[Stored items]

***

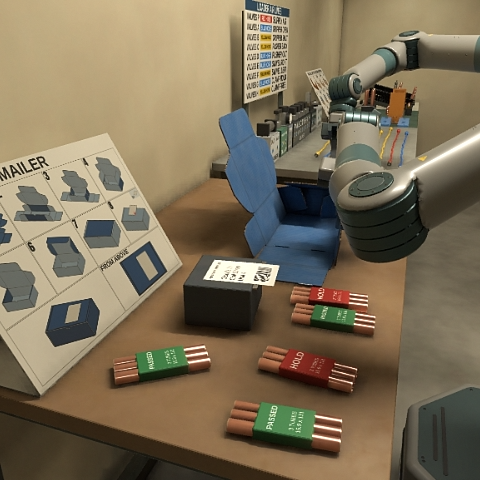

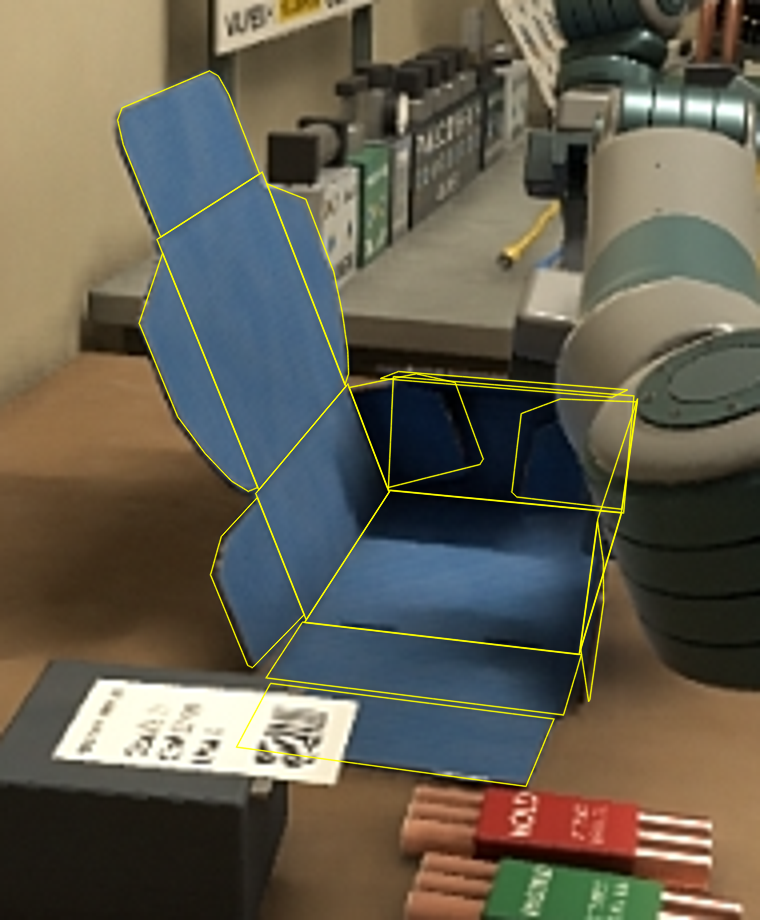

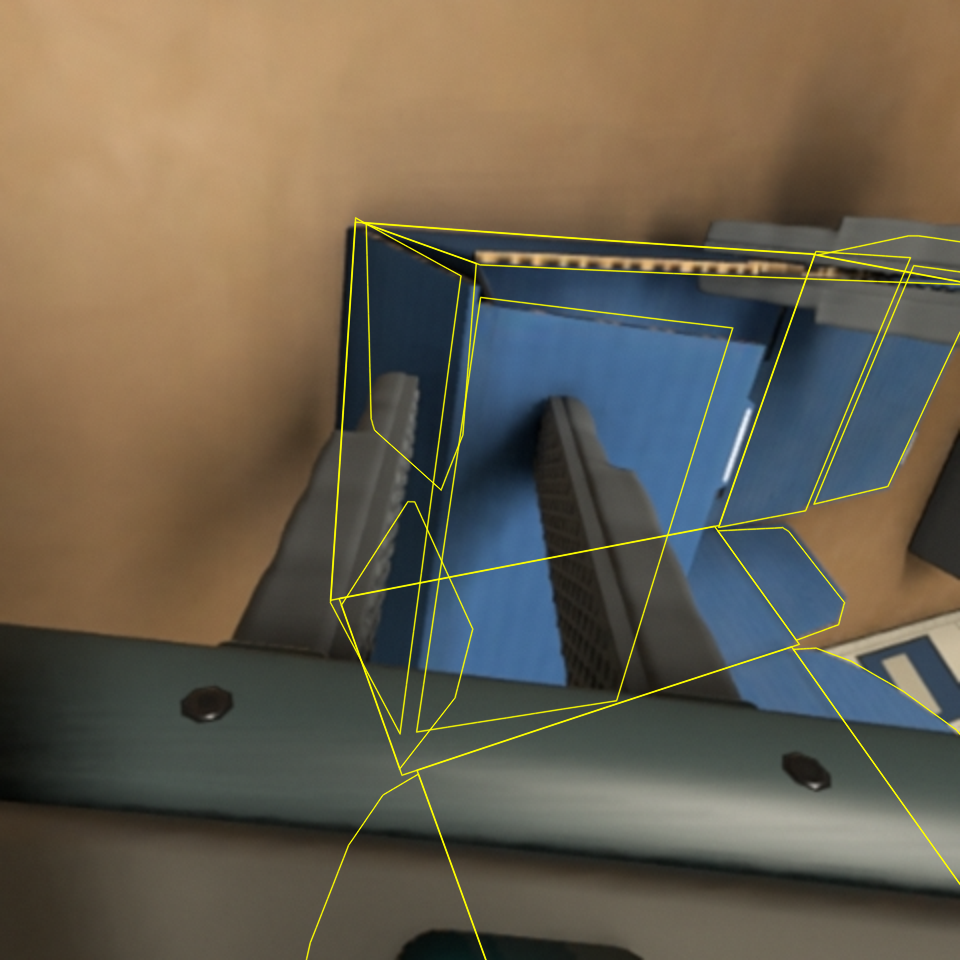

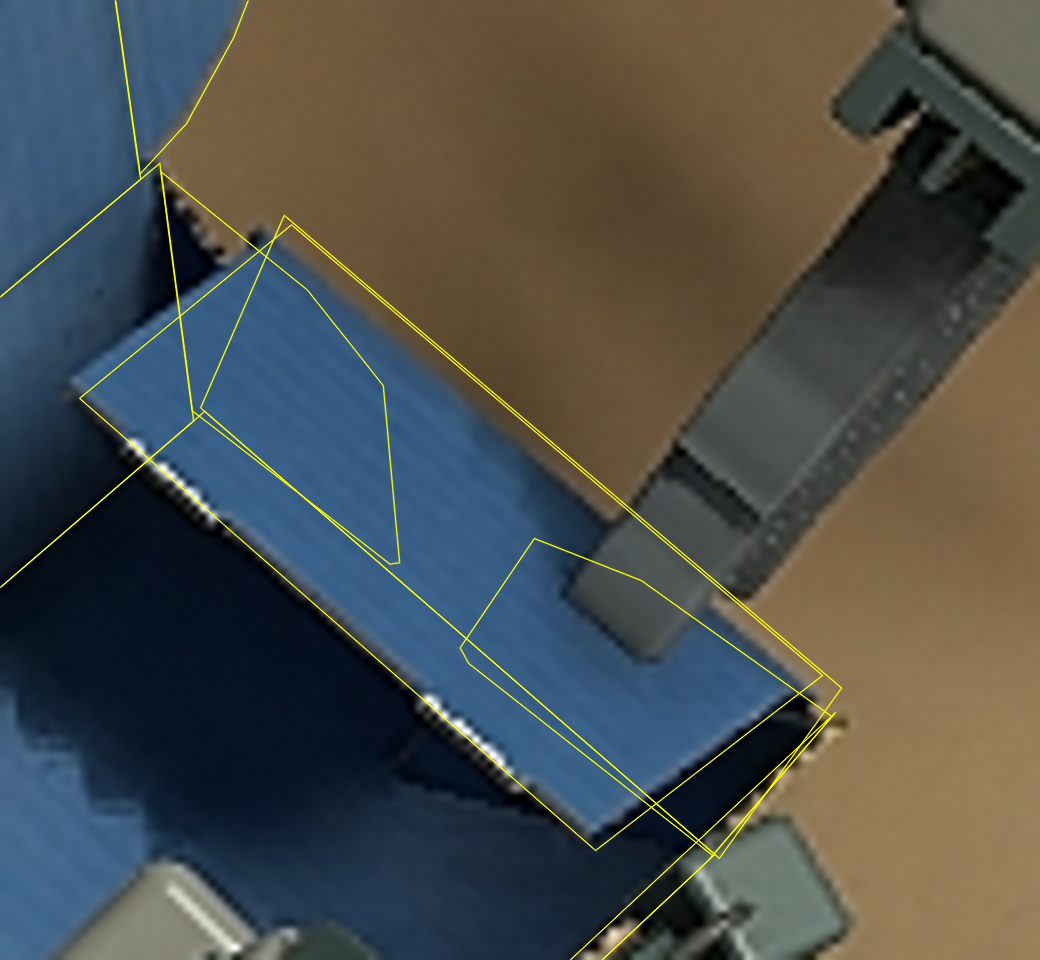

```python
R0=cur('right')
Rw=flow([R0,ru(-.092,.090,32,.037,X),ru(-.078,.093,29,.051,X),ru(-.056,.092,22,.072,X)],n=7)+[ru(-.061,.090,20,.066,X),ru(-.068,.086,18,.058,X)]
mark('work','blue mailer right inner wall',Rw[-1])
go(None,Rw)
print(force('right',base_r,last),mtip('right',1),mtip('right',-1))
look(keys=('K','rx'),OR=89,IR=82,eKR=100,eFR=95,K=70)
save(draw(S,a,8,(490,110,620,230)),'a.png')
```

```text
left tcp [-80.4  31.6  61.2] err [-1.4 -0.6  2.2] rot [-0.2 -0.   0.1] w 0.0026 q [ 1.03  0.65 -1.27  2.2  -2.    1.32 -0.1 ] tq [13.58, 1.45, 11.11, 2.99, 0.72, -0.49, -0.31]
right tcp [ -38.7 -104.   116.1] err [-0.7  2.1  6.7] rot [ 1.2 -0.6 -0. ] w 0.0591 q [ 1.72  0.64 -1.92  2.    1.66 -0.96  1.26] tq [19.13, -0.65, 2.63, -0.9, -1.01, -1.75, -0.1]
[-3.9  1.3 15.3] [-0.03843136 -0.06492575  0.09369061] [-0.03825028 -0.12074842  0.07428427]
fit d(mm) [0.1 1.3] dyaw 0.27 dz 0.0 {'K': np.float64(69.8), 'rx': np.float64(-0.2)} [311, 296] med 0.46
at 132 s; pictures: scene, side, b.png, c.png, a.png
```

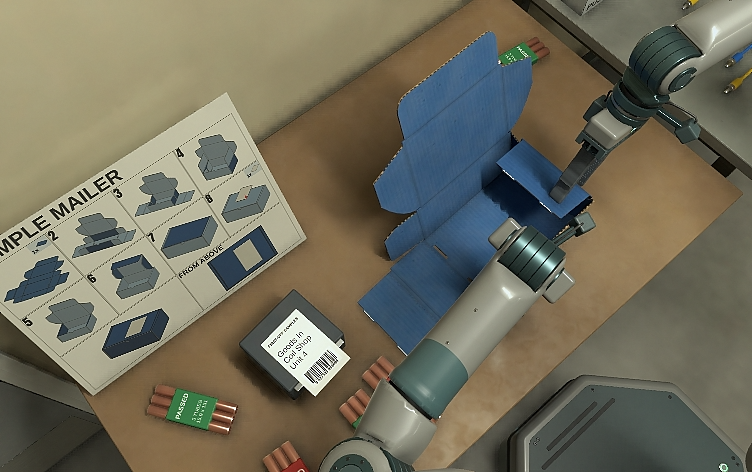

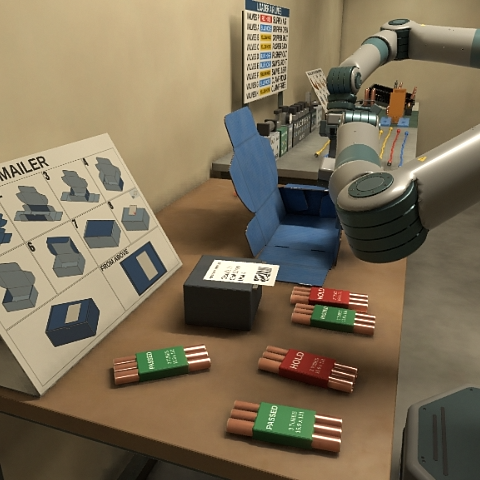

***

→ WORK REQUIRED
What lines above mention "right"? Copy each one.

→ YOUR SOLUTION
R0=cur('right')
mark('work','blue mailer right inner wall',Rw[-1])
print(force('right',base_r,last),mtip('right',1),mtip('right',-1))
right tcp [ -38.7 -104.   116.1] err [-0.7  2.1  6.7] rot [ 1.2 -0.6 -0. ] w 0.0591 q [ 1.72  0.64 -1.92  2.    1.66 -0.96  1.26] tq [19.13, -0.65, 2.63, -0.9, -1.01, -1.75, -0.1]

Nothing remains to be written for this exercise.